EL PAÍS

Quand les pierres parlent et que les tempêtes deviennent des histoires

Au cours de l’été 1816, le ciel d’Europe s’assombrit et le temps se refroidit à cause d’un volcan lointain, dont l’éruption l’année précédente peut être considérée comme l’un des pires cataclysmes de l’histoire du monde.

Pendant ce temps, à Paris, un homme d’origine allemande cherche le sens caché de ce phénomène. Il s’appelle Alexander von Humboldt et il soupçonne que l’origine de tout cela est contenue dans l’éruption de Tambora, un volcan sur la petite île de Sumbawa, en Indonésie, dont les gaz en expansion jettent des cendres dans l’air ; résidu carbonisé en petites particules qui, plus d’un an plus tard, voyagent à l’autre bout du monde.

Ces choses sont racontées mieux que quiconque par le poète colombien William Ospina (Padoue, Tolima, 1954) dans son dernier livre, une histoire qui nous emmène dans un voyage à travers le passé splendide des géographies sud-américaines. Le livre est intitulé (Maison aléatoire, 2023) et on y raconte les aventures de Humboldt (1769-1859), un scientifique qui franchit les frontières de la science pour transformer sa sagesse en art. Il l’a fait sans perdre un iota de sa capacité d’émerveillement, qui est le germe de la connaissance ; un étonnement qui, dans son cas, est né de la contemplation et qui, selon Ospina, a été la lymphe qui a maintenu Humboldt en vie jusqu’à l’âge de quatre-vingt-dix ans.

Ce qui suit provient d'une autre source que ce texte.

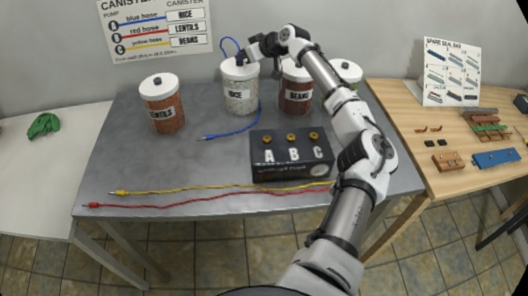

La curiosité qui alimentait l’esprit de Humboldt coupait le monde en deux moitiés, car le monde avait besoin d’une interprétation organique par opposition à l’interprétation mécanique proposée par l’époque. Armé d’instruments magiques, Humboldt a su transformer les tempêtes en histoires. De son passage dans des contrées si vivantes naîtra quelque temps plus tard le réalisme magique, mais ne nous perdons pas. Tout d’abord, nous venons ici pour parler de science. Et il y a un chapitre, dans le livre d’Ospina, où il est fait mention de l’effet Coriolis lorsque, suivant le cours du bras de rivière nommé Casiquiare, et sous le bruit des oiseaux, Humboldt s’aperçoit que ses eaux sont détournées perpendiculairement à la courbe de l’Orénoque, et ils le font en sens inverse pour finir dans le Fleuve Noir. Plus de trente ans plus tard, alors que Humboldt était encore en vie, le scientifique français Gaspard-Gustave Coriolis découvrit qu’il existe une force qui agit sur les fluides et qu’elle est directement liée à la rotation de la Terre.

Le ciel au-dessus de l’Europe s’assombrit et le temps se refroidit à l’été 1816. A Paris, Humboldt soupçonne que cela est dû à l’éruption d’un volcan sur une petite île à l’autre bout du monde un an plus tôt.

Alexander von Humboldt et Aimé Bonpland au pied du volcan Chimborazo (Equateur), peinture de Friedrich Georg Weitsch (1810).Wikipédia (bpk / Stiftung Preussische Schl)

Avec ces choses, Humboldt cherche à savoir à quelles questions le monde répond. Pour ce faire, interprétez la position des étoiles et cherchez la clé qui ouvre la relation entre les corps célestes et les fleurs. Et il la trouve de la même manière que dans chaque fleur il trouve la carte d’un territoire encore inexploré. Car pour lui, pour Humboldt, ces terres n’avaient pas été découvertes. En tout cas, ils avaient été conquis.

Le paysage que ses yeux ont vu n’a pas survécu à sa mort et les dommages causés à la nature, par les êtres humains, n’ont que peu ou rien à voir avec le dialogue que Humboldt a eu avec lui. C’étaient des époques différentes; temps où Humboldt collait son oreille aux pierres pour les entendre parler, temps où un été, le ciel était couvert de cendre et l’énigme de la vie collait au palais de Humboldt comme si ladite énigme était une autre forme d’intelligence parvenue à sa bouche.